Public health monitoring of risks in food is important for the safety of consumers. The control of meat and meat products is particularly important, considering the importance and frequency of meat consumption in all population groups. This paper has shown that the quality of the tested samples of meat products from the Republic of Srpska, selected by the random sampling method, was satisfactory in terms of compliance with legal regulations.

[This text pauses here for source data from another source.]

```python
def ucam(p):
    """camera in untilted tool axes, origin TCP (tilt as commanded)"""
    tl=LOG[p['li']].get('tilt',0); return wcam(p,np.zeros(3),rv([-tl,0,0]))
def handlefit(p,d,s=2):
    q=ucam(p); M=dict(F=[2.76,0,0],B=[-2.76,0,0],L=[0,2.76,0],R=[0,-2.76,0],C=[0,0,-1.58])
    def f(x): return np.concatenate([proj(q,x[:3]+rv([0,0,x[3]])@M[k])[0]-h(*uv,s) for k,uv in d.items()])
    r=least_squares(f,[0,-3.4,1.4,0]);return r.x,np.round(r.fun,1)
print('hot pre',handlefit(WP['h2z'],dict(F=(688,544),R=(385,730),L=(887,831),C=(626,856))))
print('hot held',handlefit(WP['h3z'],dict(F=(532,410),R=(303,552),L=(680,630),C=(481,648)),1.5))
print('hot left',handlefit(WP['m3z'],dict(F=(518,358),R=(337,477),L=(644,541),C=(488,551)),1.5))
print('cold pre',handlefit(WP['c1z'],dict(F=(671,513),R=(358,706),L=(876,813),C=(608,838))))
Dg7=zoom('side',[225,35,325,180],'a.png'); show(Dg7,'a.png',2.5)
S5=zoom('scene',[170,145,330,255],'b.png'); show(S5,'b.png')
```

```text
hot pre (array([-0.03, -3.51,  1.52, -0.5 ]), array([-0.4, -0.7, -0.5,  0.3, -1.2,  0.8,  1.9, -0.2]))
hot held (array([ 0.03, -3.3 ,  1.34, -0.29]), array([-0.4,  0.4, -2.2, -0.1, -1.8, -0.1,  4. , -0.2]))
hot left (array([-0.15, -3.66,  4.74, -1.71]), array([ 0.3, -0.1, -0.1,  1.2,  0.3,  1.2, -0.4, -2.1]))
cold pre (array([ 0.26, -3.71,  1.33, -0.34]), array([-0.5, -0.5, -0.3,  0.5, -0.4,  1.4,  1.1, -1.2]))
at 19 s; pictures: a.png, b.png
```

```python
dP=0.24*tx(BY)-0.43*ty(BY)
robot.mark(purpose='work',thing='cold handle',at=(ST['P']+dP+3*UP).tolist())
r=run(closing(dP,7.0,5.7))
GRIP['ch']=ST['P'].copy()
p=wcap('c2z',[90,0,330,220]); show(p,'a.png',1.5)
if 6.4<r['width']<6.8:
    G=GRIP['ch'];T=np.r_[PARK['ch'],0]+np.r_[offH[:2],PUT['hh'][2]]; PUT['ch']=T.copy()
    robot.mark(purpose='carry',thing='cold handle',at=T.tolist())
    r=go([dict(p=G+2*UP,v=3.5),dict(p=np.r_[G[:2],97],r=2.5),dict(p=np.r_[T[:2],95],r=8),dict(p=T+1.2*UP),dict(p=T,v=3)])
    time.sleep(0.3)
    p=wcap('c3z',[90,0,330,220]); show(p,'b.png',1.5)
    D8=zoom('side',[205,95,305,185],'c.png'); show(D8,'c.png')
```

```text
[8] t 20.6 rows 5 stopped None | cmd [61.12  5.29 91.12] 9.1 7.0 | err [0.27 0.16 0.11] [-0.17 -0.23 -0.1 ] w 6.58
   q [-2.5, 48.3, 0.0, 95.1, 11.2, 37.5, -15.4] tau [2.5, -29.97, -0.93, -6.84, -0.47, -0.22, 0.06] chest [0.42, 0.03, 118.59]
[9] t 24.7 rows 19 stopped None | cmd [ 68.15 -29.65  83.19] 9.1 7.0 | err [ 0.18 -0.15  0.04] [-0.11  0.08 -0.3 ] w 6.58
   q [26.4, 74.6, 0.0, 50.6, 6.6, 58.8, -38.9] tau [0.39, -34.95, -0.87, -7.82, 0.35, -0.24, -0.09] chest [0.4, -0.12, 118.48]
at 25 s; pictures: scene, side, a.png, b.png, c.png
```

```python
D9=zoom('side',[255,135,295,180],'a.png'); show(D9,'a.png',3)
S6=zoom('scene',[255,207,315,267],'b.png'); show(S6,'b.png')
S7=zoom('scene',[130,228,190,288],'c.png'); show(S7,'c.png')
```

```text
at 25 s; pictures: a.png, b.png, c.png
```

The nitrite content in the tested samples, 3.1989–5.6214 mg/kg, represents only the residual fraction, so it can be assumed that the amount added during production is higher, but within the permissible values prescribed by valid domestic and European Union regulations. It has been shown that meat products can represent significant sources of essential metals, such as iron, copper, and chromium. In the tested samples, the iron content was 58.9825–75.8998 mg/kg, and the copper content was 4.5641–74.4987 mg/kg. The content of the heavy and toxic metals cadmium 0.0252–0.0371 mg/kg, lead 0.0213–0.0841 mg/kg, and arsenic 0.0066–0.0997 mg/kg in all the samples was within the permissible limits prescribed by domestic and European Union regulations. White tin is the most frequently used material for packaging food products. The last operation in the production process involves its chemical protection using chrome passivation, where a thin passivating film coating is formed on the surface of the tin. This film consists of tin oxide, chromium oxide, and elemental chromium, and its composition plays an important role in preventing the development of electrochemical corrosion of metals and the adhesion of lacquers. In the tested samples, the contents of tin—22.4825–79.0422 mg/kg—and chromium—0.0214–0.0688 mg/kg—were very low, confirming that there was no interaction between the contents of the can and the passivation film, that is, that the can packaging was in perfect condition.